Consider the proposed deal between New Jersey not-for-profit systems CentraState Healthcare System and Atlantic Health System, a deal that is taking place even amid the pandemic. Earlier this year, about a month before the coronavirus emerged in the United States, these systems announced a clinical affiliation that will accelerate growth of CentraState’s neurosciences and oncology programs. Now, as Atlantic Health takes its strategic partnership with CentraState to the next level through a co-membership model, the letter of intent outlines the benefits CentraState will receive under the deal, such as:

  • Shared governance. Under the proposed deal, while Atlantic Health will become the majority corporate member of CentraState, both systems will hold seats on the CentraState governing board, and each will have specific rights and responsibilities.
  • Commitment to strengthen clinical services. The proposed deal includes a five-year plan for capital commitments that will strengthen CentraState’s clinical services, physician network and infrastructure

This balanced approach to hospital M&A is an example of where the industry was headed prior to the pandemic. It’s also a reminder to not-for-profit hospitals and health systems that such arrangements are still possible, even during COVID-19.

“People are used to seeing just pure mergers where a large system acquires a smaller system. And that’s not what this is,” Atlantic Health System President and CEO Brian Gragnolati told HealthLeaders about the arrangement. “This is a new way of figuring out how to work with great healthcare organizations in a way that allows them to continue to stay laser-focused on the communities that they’re serving, but get the necessary support through this relationship, so that they can do an even better job than they’re already doing.”

What to Consider

As the dust settles from COVID-19, hospital leaders who anticipate that M&A will be part of their organization’s future can take steps toward a more balanced approach by keeping the following in mind.

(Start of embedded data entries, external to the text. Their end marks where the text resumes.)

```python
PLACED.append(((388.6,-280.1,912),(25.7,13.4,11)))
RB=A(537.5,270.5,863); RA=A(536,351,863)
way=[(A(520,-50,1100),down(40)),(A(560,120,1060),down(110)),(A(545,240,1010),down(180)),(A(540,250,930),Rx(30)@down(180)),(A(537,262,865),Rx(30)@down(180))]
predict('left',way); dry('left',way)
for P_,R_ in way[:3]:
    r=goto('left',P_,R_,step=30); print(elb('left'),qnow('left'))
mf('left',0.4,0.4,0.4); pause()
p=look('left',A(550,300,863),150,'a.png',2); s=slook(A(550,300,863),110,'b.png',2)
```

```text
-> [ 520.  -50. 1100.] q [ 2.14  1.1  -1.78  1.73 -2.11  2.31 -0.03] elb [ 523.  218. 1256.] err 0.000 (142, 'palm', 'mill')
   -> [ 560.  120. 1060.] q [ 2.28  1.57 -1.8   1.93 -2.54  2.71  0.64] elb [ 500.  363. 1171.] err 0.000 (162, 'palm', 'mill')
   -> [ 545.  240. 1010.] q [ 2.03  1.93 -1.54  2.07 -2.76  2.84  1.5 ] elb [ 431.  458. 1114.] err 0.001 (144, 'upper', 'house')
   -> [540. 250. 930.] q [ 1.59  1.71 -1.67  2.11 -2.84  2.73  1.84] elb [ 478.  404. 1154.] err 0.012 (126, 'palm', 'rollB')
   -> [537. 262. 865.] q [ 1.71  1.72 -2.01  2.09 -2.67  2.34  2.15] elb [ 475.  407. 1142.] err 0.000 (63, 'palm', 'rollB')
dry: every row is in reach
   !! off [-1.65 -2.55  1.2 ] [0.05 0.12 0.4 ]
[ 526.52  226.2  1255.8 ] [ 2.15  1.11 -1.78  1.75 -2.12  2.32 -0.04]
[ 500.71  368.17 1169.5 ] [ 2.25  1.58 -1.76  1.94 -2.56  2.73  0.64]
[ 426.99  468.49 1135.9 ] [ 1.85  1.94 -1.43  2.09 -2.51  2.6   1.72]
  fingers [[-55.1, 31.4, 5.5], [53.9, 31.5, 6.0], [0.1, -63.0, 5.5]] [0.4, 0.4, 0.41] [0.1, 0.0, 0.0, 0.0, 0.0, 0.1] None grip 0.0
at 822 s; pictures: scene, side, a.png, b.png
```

Initiate discussions around capital commitment and shared governance early. This sets expectations for both sides from the start and ensures that leaders for both organizations are clear on priorities before a letter of intent is signed.

Determine your must-haves before discussions start. For example, if capital or service-expansion commitments are a priority for your organization, which commitments rank highest in priority? Which ones are nice-to-haves that your organization would be willing to give up to secure your highest-priority commitments?

Consider whether the organizations’ missions and cultures support a balanced approach. Taking a strategic approach to hospital M&A means assessing whether your organizations are culturally compatible. That’s especially true if your hospital seeks a balanced approach to M&A. Determine where cultural differences exist, and don’t shy away from discussions around how to overcome them.

In the case of CentraState and Atlantic Health, shared mission and values were crucial to pursuing a balanced approach to M&A. “Our organizations align in mutually beneficial ways, with the constant focus on a common culture of commitment to our patients, physicians and employees,” CentraState CEO John Gribbin told a local news outlet.